Vulvovaginal and perianal condylomata acuminata or intraepithelial neoplasia were present in 30 (6%) of 481 HIV-1-positive and four (1%) of 437 HIV-1-negative women (p<0.0001) at enrollment. Women without lesions at enrollment were included in an incidence analysis. 33 (9%) of 385 HIV-1-positive and two (1%) of 341 HIV-1-negative women developed vulvovaginal or perianal lesions, resulting in an incidence of 2.6 and 0.16 cases per 100 person-years, respectively (relative risk 16, 95% CI 12.9-20.5; p < 0.0001). Risk factors for incident lesions included HIV-1 infection (p = 0.013), human papillomavirus infection (p=0.0013), lower CD4 T lymphocyte count (p = 0.0395), and history of frequent injection of drugs (p=0.0199).
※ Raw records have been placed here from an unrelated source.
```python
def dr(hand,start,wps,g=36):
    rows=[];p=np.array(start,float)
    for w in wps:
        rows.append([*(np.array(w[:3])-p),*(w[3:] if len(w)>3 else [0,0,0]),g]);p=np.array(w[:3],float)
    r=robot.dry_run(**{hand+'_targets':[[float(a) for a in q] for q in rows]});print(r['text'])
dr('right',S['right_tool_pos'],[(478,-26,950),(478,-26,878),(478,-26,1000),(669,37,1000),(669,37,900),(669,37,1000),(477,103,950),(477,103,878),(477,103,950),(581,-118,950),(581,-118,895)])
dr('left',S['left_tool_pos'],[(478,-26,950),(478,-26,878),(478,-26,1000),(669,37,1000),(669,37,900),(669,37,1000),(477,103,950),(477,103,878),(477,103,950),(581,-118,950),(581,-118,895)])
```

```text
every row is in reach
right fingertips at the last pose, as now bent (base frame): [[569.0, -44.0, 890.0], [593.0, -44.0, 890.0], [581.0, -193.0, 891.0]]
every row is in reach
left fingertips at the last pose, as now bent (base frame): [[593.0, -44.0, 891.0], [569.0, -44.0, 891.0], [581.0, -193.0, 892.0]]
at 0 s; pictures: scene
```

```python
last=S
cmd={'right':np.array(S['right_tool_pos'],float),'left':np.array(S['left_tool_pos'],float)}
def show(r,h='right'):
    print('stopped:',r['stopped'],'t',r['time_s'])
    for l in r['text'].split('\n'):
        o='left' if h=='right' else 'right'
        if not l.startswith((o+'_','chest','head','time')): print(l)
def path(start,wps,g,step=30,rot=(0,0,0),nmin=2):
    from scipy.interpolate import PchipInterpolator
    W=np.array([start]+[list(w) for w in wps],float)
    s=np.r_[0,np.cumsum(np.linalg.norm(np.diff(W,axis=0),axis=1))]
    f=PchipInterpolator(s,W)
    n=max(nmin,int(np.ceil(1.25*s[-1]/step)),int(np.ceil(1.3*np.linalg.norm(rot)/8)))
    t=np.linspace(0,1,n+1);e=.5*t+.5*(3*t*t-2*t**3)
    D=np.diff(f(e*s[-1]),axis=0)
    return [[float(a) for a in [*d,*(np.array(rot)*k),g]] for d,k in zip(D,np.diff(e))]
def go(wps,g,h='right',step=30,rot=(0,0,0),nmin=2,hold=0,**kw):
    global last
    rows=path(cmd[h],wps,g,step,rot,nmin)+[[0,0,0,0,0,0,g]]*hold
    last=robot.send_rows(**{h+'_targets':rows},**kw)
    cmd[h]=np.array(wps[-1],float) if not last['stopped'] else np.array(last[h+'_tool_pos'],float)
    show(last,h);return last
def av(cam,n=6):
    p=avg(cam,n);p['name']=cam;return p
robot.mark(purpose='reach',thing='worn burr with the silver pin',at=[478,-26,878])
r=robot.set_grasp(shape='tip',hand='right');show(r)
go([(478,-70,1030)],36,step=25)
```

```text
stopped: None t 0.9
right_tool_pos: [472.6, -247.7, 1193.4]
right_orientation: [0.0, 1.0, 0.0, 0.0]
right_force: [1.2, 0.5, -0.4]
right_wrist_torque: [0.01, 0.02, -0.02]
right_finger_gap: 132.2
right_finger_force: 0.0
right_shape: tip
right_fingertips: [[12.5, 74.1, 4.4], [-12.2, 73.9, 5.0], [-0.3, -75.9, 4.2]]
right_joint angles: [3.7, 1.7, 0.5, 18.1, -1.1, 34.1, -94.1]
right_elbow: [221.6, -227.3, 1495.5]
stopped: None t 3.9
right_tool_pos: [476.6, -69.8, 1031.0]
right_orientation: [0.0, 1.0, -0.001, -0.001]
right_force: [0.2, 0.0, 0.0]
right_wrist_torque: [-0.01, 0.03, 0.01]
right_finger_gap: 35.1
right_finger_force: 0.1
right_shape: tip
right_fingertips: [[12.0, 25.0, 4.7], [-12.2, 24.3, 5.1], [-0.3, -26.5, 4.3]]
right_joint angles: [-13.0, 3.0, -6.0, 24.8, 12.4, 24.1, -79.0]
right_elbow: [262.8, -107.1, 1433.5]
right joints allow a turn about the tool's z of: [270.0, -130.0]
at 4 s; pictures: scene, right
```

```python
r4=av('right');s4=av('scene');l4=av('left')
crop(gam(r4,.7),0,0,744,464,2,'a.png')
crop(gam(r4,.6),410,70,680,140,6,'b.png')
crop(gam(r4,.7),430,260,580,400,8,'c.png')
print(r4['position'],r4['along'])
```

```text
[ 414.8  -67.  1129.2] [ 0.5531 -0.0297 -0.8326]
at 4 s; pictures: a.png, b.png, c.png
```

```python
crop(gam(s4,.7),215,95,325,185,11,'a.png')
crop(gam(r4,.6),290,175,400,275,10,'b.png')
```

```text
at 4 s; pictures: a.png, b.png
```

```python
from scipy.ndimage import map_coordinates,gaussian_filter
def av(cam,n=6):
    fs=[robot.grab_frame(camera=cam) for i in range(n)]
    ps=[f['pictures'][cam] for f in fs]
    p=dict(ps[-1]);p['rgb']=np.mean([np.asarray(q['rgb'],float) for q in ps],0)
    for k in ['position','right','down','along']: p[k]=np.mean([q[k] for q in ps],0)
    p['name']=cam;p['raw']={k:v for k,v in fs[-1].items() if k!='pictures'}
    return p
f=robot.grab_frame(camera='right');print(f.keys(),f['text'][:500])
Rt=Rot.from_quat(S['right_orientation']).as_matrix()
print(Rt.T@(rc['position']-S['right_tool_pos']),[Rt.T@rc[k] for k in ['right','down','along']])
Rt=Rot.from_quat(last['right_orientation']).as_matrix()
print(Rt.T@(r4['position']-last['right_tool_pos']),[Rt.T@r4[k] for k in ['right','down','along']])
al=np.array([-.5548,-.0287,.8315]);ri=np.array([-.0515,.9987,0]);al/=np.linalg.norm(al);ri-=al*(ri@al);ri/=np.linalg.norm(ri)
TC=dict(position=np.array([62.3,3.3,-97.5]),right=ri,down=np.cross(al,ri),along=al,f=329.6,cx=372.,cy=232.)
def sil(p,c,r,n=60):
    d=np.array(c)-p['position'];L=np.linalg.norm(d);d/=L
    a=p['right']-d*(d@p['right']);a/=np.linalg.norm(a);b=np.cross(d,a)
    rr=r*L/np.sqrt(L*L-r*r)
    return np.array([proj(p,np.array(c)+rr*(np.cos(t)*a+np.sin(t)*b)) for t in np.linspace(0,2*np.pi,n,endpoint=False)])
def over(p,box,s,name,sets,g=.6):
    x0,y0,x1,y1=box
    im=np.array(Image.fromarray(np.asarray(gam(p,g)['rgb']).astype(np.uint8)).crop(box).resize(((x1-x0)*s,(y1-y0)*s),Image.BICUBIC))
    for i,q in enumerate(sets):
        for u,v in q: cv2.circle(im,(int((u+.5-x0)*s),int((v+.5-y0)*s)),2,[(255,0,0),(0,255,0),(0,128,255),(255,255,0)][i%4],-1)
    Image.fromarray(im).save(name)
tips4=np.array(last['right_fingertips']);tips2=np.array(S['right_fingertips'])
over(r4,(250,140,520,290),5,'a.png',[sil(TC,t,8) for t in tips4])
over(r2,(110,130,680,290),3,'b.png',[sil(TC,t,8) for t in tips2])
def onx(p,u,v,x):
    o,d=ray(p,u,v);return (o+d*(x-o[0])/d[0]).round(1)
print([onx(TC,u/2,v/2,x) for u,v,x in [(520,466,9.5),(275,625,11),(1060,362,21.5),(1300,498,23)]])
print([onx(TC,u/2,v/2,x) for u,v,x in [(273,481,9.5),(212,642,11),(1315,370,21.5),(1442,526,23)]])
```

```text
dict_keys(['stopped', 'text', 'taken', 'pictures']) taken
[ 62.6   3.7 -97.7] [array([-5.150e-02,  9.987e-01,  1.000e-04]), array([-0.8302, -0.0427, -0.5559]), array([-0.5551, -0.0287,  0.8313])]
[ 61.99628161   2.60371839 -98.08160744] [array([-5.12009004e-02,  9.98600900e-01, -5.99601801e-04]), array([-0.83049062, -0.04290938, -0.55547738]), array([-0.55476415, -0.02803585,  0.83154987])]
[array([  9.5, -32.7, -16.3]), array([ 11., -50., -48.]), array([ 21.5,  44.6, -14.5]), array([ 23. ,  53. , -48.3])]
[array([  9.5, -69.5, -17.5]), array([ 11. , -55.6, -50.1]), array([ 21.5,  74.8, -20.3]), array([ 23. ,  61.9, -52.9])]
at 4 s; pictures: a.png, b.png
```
Our results suggest that HIV-1-positive women are at increased risk of development of invasive vulvar carcinoma. Thus, we recommend that, as part of every gynaecological examination, HIV-1-positive women should have a thorough inspection of the vulva and perianal region, and women with abnormalities-except for typical, exophytic condylomata acuminata-should undergo colposcopy and biopsy.
为制定临床护理指南,需要了解感染人类免疫缺陷病毒1型(HIV-1)的女性的外阴阴道和肛周尖锐湿疣及上皮内瘤变情况。我们的目的是调查HIV-1阳性和HIV-1阴性女性中这些病变的发生率,并检查疾病的危险因素。
在一项前瞻性队列研究中,925名女性每年接受两次妇科检查,包括阴道镜检查和宫颈阴道灌洗中的人乳头瘤病毒DNA检测,中位随访时间为3.2年(四分位间距0.98 - 4.87)。
入组时,481名HIV-1阳性女性中有30名(6%)存在外阴阴道和肛周尖锐湿疣或上皮内瘤变,437名HIV-1阴性女性中有4名(1%)存在此类病变(p<0.0001)。入组时无病变的女性纳入发病率分析。385名HIV-1阳性女性中有33名(9%)出现外阴阴道或肛周病变,341名HIV-1阴性女性中有2名(1%)出现此类病变,发病率分别为每100人年2.6例和0.16例(相对风险16,95%可信区间12.9 - 20.5;p<0.0001)。新发病变的危险因素包括HIV-1感染(p = 0.013)、人乳头瘤病毒感染(p = 0.0013)、较低的CD4 T淋巴细胞计数(p = 0.0395)以及频繁注射毒品史(p = 0.0199)。
我们的结果表明,HIV-1阳性女性发生浸润性外阴癌的风险增加。因此,我们建议,作为每次妇科检查的一部分,HIV-1阳性女性应彻底检查外阴和肛周区域,异常女性(典型的外生性尖锐湿疣除外)应接受阴道镜检查和活检。